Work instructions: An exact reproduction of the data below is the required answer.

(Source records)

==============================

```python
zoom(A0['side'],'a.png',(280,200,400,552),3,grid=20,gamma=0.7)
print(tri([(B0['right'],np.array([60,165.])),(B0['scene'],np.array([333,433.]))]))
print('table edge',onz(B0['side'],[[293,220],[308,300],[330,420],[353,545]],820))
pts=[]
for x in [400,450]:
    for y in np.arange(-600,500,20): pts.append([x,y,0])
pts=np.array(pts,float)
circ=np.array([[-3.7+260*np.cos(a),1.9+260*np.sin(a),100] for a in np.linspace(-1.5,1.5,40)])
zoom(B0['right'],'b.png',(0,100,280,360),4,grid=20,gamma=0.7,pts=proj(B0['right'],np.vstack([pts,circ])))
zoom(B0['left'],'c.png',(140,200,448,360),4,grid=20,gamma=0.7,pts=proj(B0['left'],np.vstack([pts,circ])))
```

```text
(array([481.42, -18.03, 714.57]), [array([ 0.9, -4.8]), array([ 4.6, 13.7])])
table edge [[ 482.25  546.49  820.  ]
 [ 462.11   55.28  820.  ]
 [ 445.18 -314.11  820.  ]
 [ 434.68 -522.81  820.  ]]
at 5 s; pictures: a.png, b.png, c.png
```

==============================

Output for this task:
```python
zoom(A0['side'],'a.png',(280,200,400,552),3,grid=20,gamma=0.7)
print(tri([(B0['right'],np.array([60,165.])),(B0['scene'],np.array([333,433.]))]))
print('table edge',onz(B0['side'],[[293,220],[308,300],[330,420],[353,545]],820))
pts=[]
for x in [400,450]:
    for y in np.arange(-600,500,20): pts.append([x,y,0])
pts=np.array(pts,float)
circ=np.array([[-3.7+260*np.cos(a),1.9+260*np.sin(a),100] for a in np.linspace(-1.5,1.5,40)])
zoom(B0['right'],'b.png',(0,100,280,360),4,grid=20,gamma=0.7,pts=proj(B0['right'],np.vstack([pts,circ])))
zoom(B0['left'],'c.png',(140,200,448,360),4,grid=20,gamma=0.7,pts=proj(B0['left'],np.vstack([pts,circ])))
```

```text
(array([481.42, -18.03, 714.57]), [array([ 0.9, -4.8]), array([ 4.6, 13.7])])
table edge [[ 482.25  546.49  820.  ]
 [ 462.11   55.28  820.  ]
 [ 445.18 -314.11  820.  ]
 [ 434.68 -522.81  820.  ]]
at 5 s; pictures: a.png, b.png, c.png
```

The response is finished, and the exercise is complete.